К сожалению, происходило с точностью наоборот. Фрицы, когда надо, поторапливались, наносили быстрые резкие удары. А вот суетой, бестолковщиной, криками «Быстрее! Вперед!» отличалось наше начальство.
Ночью на правый берег по канату переправили с легким вооружением две роты. Они продвинулись метров на триста, оттеснили с боем немногочисленные передовые посты.
Без артиллерии, минометов (даже «максимы» по канату не переправишь) роты дальше продвинуться не смогли и стали срочно окапываться. Свою задачу они выполнили. Плацдарм, хоть и небольшой, был захвачен, теперь требовалось построить мост для переброски войск и артиллерии.

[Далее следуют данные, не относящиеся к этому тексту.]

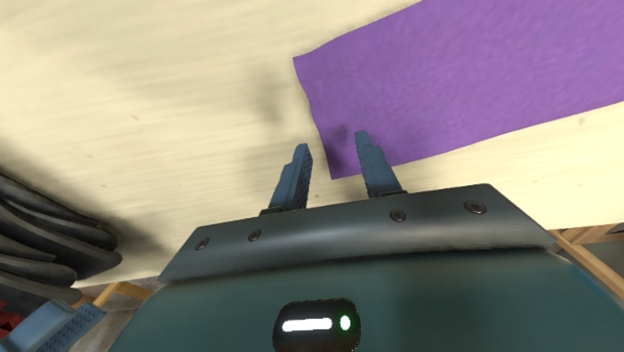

Саперная рота была самой многочисленной в полку – более полутора сотен бойцов. Командир был у них новый. Капитан, работавший раньше прорабом на стройке. За дело он взялся энергично и умело. Однако немцы подтянули дополнительные силы.
Началась мясорубка. Истошно выкрикивали это пресловутое: «Быстрее! Давай, давай!» Мы находились пока на левом берегу. Смотреть, что происходит на переправе, было невыносимо. В воде и вдоль берега поднимались фонтаны минных разрывов. Были видны пулеметные трассы – день выдался пасмурный, шел мелкий дождь.
Саперы забивали массивными колотушками сваи, соединяли их бревнами, реже – металлическими швеллерами, кое-где уже появился настил.
Все это происходило под непрерывным обстрелом. Саперов просто выбивали. Взрывы сбрасывали людей в воду, редко кто выплывал. На наших глазах взрыв разорвал на части сапера, тянувшего вместе с другими массивное бревно. Пулеметные трассы порой утыкались в человека, и тот, вскрикнув, падал в воду.